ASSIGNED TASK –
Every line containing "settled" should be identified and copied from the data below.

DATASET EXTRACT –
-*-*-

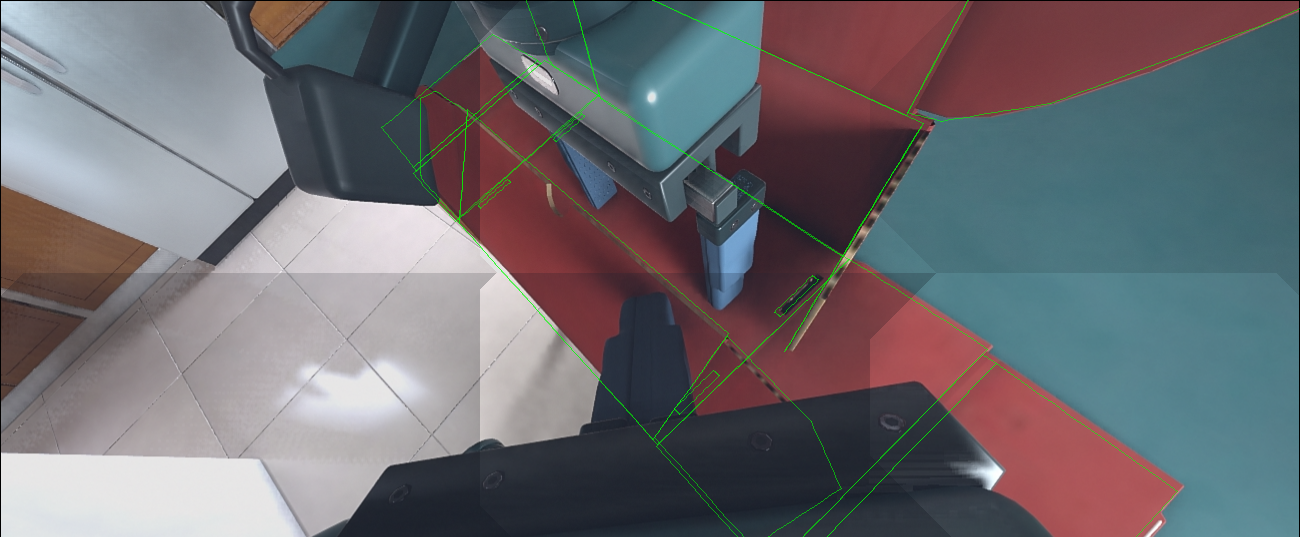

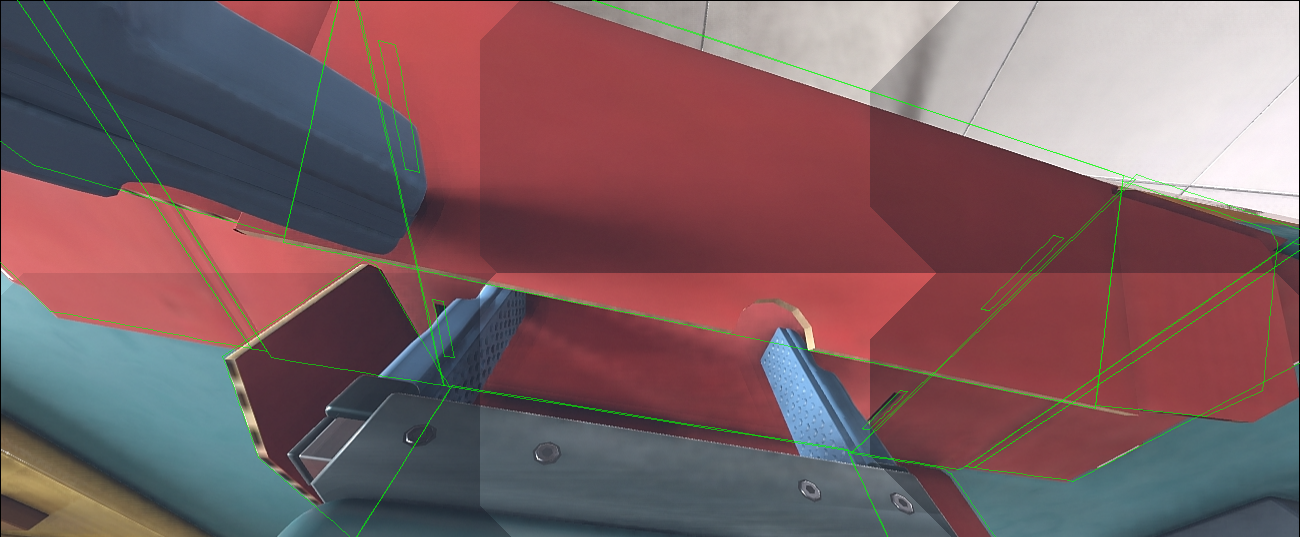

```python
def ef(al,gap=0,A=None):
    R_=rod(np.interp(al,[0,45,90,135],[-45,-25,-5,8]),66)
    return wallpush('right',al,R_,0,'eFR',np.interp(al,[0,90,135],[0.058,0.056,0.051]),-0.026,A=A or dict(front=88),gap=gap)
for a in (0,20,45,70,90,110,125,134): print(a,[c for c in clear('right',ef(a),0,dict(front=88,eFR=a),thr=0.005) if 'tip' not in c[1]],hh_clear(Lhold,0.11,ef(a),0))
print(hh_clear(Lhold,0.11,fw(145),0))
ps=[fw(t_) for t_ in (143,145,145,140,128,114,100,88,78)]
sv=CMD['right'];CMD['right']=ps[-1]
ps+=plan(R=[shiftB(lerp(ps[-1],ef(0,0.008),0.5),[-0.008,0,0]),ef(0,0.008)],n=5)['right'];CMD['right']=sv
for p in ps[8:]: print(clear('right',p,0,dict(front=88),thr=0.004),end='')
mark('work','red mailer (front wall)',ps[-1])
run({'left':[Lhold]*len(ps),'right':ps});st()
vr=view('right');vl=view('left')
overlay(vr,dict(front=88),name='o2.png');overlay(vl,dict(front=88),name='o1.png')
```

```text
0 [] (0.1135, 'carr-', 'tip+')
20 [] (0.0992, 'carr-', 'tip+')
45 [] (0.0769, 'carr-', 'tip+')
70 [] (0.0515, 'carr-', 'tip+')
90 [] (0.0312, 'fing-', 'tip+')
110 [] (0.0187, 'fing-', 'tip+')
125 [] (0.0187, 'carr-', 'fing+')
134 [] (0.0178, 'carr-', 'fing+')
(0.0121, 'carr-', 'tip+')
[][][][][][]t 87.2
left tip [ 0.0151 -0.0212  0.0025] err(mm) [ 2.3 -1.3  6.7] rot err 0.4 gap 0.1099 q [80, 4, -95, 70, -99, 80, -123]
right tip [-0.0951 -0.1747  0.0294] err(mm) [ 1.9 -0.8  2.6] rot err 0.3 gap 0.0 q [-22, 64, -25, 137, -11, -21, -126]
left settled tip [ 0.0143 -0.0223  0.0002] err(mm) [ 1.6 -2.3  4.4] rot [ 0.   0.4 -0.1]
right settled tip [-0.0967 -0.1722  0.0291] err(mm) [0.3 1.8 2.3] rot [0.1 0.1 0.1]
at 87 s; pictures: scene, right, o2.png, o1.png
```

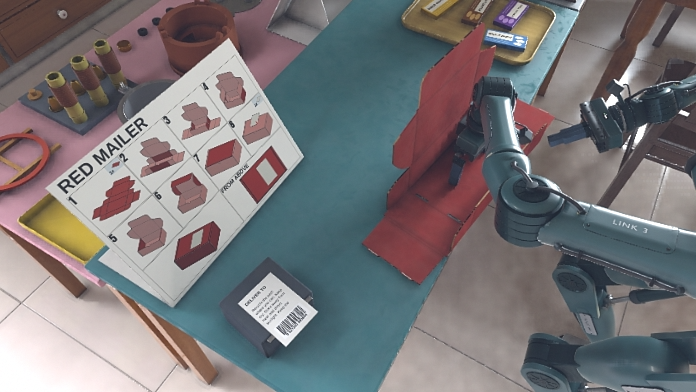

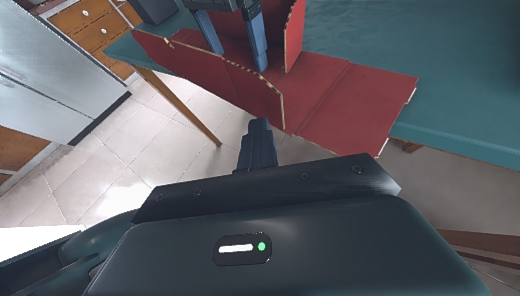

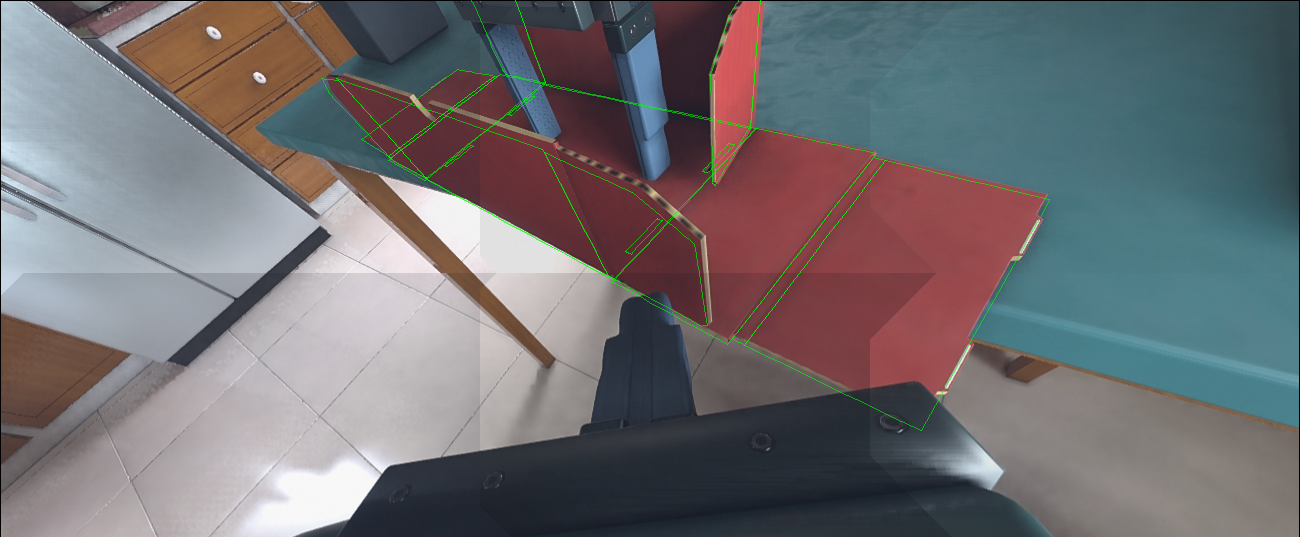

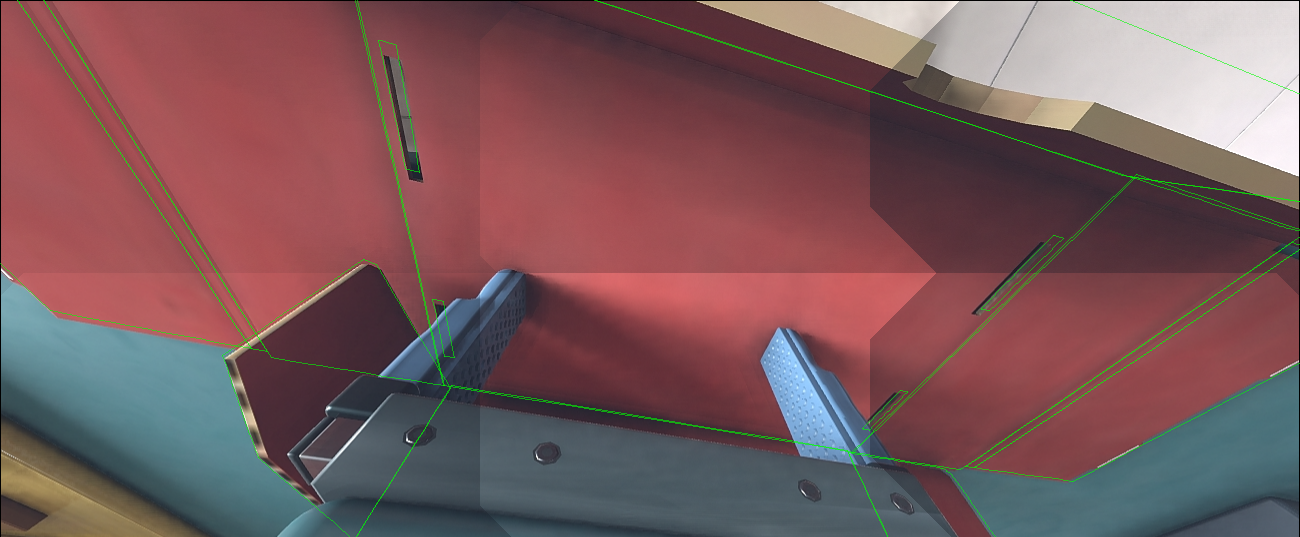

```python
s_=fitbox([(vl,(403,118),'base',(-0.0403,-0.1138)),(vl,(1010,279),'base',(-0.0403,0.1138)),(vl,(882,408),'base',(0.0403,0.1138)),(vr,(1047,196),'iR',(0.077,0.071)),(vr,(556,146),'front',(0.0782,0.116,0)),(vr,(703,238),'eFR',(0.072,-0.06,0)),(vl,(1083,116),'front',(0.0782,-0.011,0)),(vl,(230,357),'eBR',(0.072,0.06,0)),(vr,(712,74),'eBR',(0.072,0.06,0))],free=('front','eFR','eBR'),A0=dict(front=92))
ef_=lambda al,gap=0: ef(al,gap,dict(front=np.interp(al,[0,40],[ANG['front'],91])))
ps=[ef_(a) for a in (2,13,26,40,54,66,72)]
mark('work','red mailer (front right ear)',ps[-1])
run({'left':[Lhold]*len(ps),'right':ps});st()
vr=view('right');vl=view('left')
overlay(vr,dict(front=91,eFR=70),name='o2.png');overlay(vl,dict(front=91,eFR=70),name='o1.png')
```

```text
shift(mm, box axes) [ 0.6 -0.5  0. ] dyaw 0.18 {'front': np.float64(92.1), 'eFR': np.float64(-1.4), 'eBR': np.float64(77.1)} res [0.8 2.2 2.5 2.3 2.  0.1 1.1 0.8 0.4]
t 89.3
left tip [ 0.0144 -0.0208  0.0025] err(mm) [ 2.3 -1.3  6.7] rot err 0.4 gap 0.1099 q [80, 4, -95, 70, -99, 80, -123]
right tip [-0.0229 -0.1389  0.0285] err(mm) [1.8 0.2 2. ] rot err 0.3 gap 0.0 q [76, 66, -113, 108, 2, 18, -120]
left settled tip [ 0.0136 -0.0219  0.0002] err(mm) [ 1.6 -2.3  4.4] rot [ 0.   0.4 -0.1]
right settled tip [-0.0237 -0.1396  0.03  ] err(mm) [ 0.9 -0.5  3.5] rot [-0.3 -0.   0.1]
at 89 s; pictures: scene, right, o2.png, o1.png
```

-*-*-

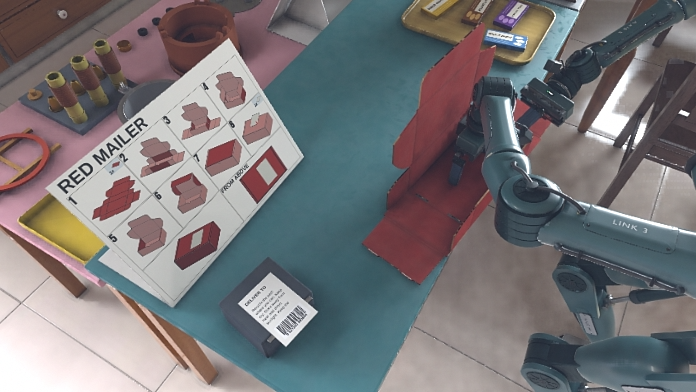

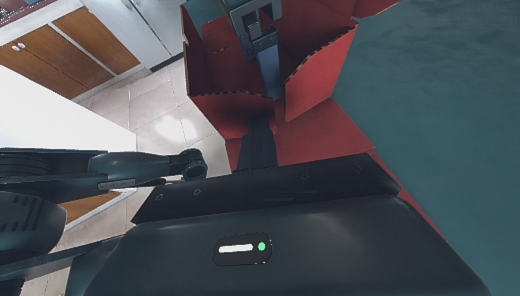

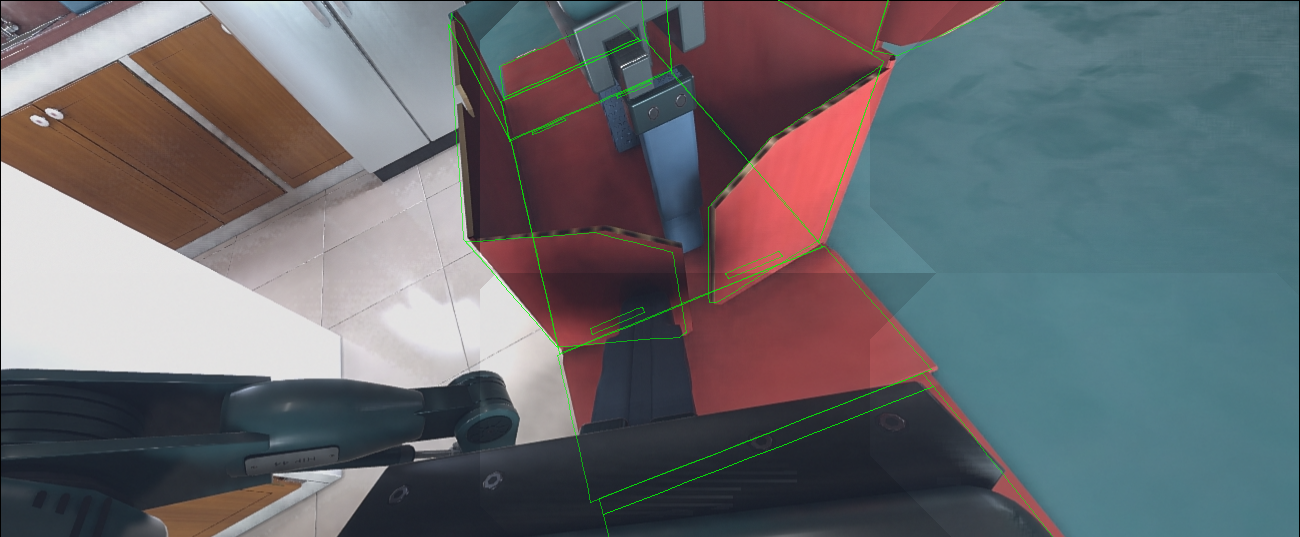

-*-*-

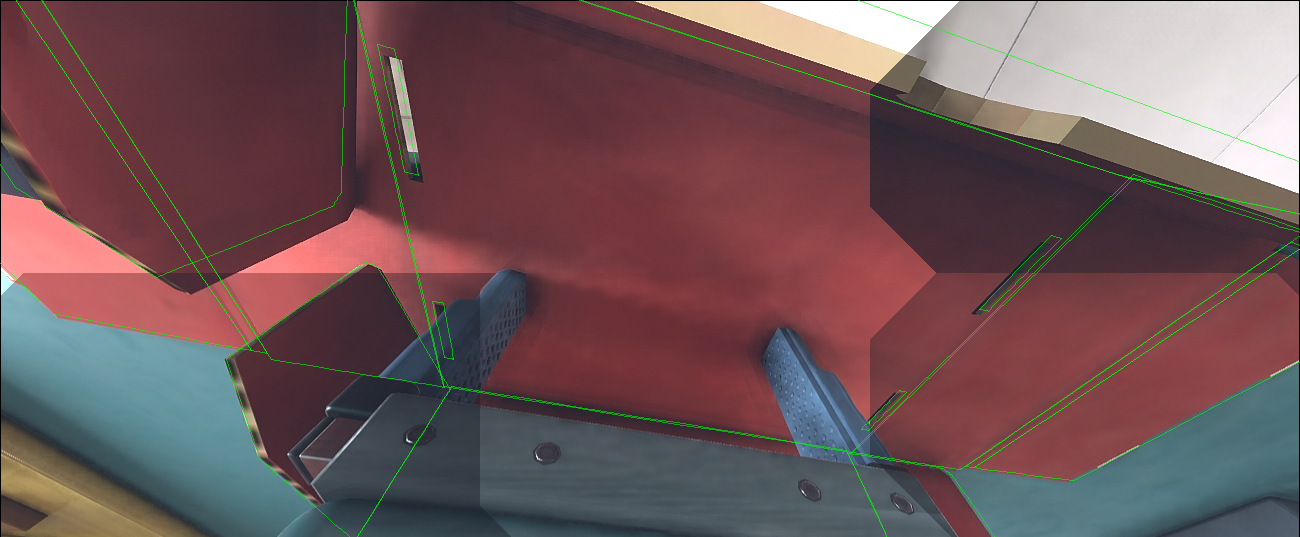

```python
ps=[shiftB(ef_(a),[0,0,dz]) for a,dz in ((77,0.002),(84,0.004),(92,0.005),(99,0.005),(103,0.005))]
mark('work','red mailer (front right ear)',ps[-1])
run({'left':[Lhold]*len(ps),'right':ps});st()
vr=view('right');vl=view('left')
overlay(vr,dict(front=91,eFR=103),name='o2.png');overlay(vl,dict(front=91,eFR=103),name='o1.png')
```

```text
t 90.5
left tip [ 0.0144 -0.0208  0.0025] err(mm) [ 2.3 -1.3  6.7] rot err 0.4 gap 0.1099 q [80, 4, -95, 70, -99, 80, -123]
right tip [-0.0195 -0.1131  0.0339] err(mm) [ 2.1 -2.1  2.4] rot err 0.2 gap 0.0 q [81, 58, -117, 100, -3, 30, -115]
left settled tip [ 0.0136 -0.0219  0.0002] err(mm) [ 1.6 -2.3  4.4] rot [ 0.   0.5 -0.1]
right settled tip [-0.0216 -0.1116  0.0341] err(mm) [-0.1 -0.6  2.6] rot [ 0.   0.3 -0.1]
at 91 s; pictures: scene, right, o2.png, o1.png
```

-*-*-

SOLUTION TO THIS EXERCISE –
left settled tip [ 0.0143 -0.0223  0.0002] err(mm) [ 1.6 -2.3  4.4] rot [ 0.   0.4 -0.1]
right settled tip [-0.0967 -0.1722  0.0291] err(mm) [0.3 1.8 2.3] rot [0.1 0.1 0.1]
left settled tip [ 0.0136 -0.0219  0.0002] err(mm) [ 1.6 -2.3  4.4] rot [ 0.   0.4 -0.1]
right settled tip [-0.0237 -0.1396  0.03  ] err(mm) [ 0.9 -0.5  3.5] rot [-0.3 -0.   0.1]
left settled tip [ 0.0136 -0.0219  0.0002] err(mm) [ 1.6 -2.3  4.4] rot [ 0.   0.5 -0.1]
right settled tip [-0.0216 -0.1116  0.0341] err(mm) [-0.1 -0.6  2.6] rot [ 0.   0.3 -0.1]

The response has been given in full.